Annie Wang sah sich vor 23 Jahren vor eine Entscheidung gestellt, die so vielen Frauen weltweit aufgezwungen wird: Kind oder Karriere? Eine gute Mutter ist eine, die sich opfert. Das galt und gilt traditionell an vielen Orten.
»Männer haben Kinder, aber Frauen sind nur Gehilfinnen, Container«, sagt Wang.
Annie Wang ist Künstlerin in Taiwan. Ihre Schwangerschaft erlebte sie als Paradox: Muttersein bedeutet, ein Menschenleben zu erschaffen – und zugleich bedrohte es ihr Schaffen, ihren Selbstwert als Künstlerin.
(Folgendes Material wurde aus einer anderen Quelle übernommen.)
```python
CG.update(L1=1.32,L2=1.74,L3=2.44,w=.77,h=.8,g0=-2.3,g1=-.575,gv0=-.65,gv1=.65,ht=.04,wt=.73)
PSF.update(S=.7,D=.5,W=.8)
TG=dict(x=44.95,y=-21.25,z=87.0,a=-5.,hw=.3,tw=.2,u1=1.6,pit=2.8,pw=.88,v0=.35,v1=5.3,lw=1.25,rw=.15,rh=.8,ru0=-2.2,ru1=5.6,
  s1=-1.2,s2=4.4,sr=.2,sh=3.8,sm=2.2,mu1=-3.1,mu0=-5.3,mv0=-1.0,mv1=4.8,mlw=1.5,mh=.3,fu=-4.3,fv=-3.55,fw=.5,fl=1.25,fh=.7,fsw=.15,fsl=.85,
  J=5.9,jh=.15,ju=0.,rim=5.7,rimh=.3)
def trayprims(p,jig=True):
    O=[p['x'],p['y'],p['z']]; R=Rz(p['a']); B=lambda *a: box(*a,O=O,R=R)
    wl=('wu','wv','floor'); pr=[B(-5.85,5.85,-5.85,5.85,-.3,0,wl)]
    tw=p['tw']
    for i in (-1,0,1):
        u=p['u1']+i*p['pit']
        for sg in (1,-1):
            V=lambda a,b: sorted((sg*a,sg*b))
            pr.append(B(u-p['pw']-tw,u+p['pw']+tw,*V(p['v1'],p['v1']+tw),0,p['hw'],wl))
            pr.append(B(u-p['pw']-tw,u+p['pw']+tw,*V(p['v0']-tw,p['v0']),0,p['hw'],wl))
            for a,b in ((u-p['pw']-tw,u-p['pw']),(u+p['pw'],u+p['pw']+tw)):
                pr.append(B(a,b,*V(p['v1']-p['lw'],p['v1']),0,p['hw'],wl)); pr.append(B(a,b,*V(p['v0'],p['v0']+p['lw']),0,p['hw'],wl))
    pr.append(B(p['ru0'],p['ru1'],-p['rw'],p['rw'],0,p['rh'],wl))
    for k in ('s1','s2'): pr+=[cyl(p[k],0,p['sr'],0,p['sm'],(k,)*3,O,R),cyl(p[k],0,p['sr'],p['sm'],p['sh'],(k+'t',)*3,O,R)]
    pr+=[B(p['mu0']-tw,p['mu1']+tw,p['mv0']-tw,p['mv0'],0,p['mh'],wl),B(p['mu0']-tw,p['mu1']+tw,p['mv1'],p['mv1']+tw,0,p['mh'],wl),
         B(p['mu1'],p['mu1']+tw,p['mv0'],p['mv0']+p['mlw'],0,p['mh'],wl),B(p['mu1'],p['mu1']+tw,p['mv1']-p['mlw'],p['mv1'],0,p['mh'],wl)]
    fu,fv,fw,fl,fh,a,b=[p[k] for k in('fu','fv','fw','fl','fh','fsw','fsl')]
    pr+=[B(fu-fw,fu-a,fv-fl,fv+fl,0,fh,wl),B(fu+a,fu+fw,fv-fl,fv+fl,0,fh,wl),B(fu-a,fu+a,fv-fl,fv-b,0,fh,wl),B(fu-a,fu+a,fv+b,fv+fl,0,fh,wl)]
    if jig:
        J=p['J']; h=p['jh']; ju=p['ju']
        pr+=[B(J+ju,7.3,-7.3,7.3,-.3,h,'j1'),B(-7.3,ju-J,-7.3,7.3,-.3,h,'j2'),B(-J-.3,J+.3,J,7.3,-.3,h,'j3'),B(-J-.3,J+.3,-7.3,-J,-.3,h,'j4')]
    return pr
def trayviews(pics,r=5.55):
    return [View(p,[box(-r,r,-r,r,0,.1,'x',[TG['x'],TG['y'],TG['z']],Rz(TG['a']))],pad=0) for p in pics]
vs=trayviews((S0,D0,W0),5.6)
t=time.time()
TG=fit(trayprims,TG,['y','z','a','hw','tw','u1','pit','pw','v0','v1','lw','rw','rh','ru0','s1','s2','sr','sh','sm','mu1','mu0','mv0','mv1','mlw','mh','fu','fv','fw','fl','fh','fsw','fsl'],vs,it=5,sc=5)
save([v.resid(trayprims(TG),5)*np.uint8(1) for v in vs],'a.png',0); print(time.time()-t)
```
Also wollte Wang das Muttersein mit dem Künstlersein versöhnen – »das kreative Moment einer Mutterschaft herausstellen«. Die Mutter als Schöpferin, so nannte Wang ihr Fotoprojekt. Sie begann es im Jahr 2001 mit einem Selbstporträt vor der Geburt ihres Sohnes. Ihren nackten Bauch signierte sie wie ein Kunstwerk, mit Datum. Trotzig blickt sie auf dem Foto in die Kamera.
Auf dem Foto im Jahr darauf hält sie ihr Kind auf dem Schoß und in der anderen Hand den Selbstauslöser der Kamera. Im Hintergrund hängt das Selbstporträt aus der Schwangerschaft.
Im dritten Bild steht der deutlich ältere Junge mit einem Gipsbein neben ihr, das zweite Foto hängt neben den beiden, das erste Selbstporträt ist auf dem zweiten Foto immer noch zu sehen.
»Ich will vermeiden, dass mein Sohn sich nicht wohlfühlt, deswegen sprechen wir jedes Foto ab«, sagt Annie Wang.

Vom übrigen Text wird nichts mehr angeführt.